LEZAMA: The Mayor, who is the CEO of the City, says three million, and I have to go by what he said.

KING: For this year, three million?

LEZAMA: Yes. He said that. And he's willing to help us now to tele…have it televised. Where does that… how does that grab you?

KING: It sounds like progress in getting the respect. That's another question that we ask a lot of people…do you think that Brooklyn's Carnival gets enough recognition?

LEZAMA: I think so, because now we're making all the, the major papers and all the different things… I think it's, it's grand.

KING: Um, let me phrase this question in a weird way. If you were to explain…pretend I'm …a better choice, maybe someone totally alien to the 46:00project, pretend I'm maybe a Lubavitcher neighbor. How would you… I can't understand from my perspective why Carnival is so important to you?

LEZAMA: To me?

KING: Yeah. Why is this event so important? Why is it such a big deal to hold it on another day?

LEZAMA: You mean, oh well….Carnival was…is a certain day. It was decided on, and is the most convenient day that we see to make it comfortable for us to operate. If you move it over, everything else have to move. The various programs that we have…it would throw everything out of whack. Like the Thursday program, you have to move it to Wednesday. And who is in town around that time? There's a lot of things…there's a lot of reasons why it could not and will not 47:00be held, no other time they play it. Monday has it's choose. Remember I told you?

KING: Umhm.

LEZAMA: That the Monday…they choose Monday because they wanted a day that…why…a special holiday. It had to be summer, because Carnival is always making these skimpy costumes and everything. You cannot operate in the winter with that. And this is what you have against you. But the only day they could have came up with is the fact that the Labor Day falls on the first Monday of every…and so there's no changes there. The dates, the days and everything remain the same, so you… [Interview interrupted.]

LEZAMA: …it seems like it's a birthday for the Caribbean people…that's their 48:00birthday. When a birth is celebrated? On the day that it was born, and that is what it is. We can't…there's no other proper explanation I could give other than to say that one have to respect it's birth…the day that it was born and that is why we feel so…about…and we'll be stern to shift in any way. I don't see how it could. This was a major project. It did happen didn't it?

KING: Umhm.

LEZAMA: Okay.

KING: I'm…I'm just playing…I'm role playing…

LEZAMA: I understand…

KING: …to get…

LEZAMA: I understand what you're saying, but I am telling you, no matter who comes along, it remains the same time, same place, same date.

KING: How would you explain…let's say I'm that same person…how would you explain its cultural significance, because maybe…?

LEZAMA: Its what?

KING: Its cultural significance, because maybe to me it seems like it's just a party.

LEZAMA: No, no, no…It's more to it.
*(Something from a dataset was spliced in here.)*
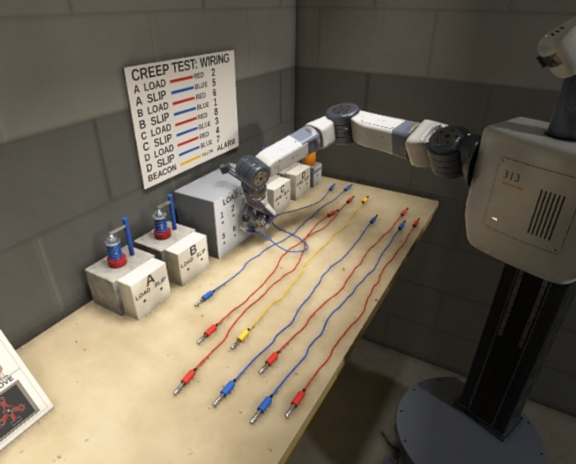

Listen … Carnival means an expression of 49:00self. All year 'round, you're doing the same thing monotonous…monotonous…

KING: Monotonous…monotony?

LEZAMA: Monotony. It becomes an ongoing thing.

KING: Yeah.

LEZAMA: Six months seem to be tired of this thing. So when that particular day…don't you see the light, the enthusiasm…

KING: Umhm.

LEZAMA: …the different things that take place during the course…you experienced it this year, even if you never experienced it the other years. You see the light it brings about, the show of people get…from the babies in arms right up. They're excited, they want to be in the costume. Don't you…this house is…we…The…the…I mean…it's…it's some idea that's been going back and forth in this house, this…full up of people, children, grownups, meetings…all kinds are taking place right in this very room here about Carnival. Everybody's excited. It brings out the best. You find the 50:00friendliness: everybody greets each other and they smile for each other and want to…I mean this is what Carnival really do. And above all, you spend the last dime to make sure that you entertain. There's all kinds of things about Carnival I could tell you that, that. ..It's…it's an expression of feeling it brings a happiness to you. It brings…it's not, it's not an ugly affair. It brings smile. You want to attend. "Hi", say "Hello", and all this stuff, "Where are you from?" stuff like that. All these different things come about because of the name of Carnival. I think this is a very significant thing in our life. And this is what it means to us, please.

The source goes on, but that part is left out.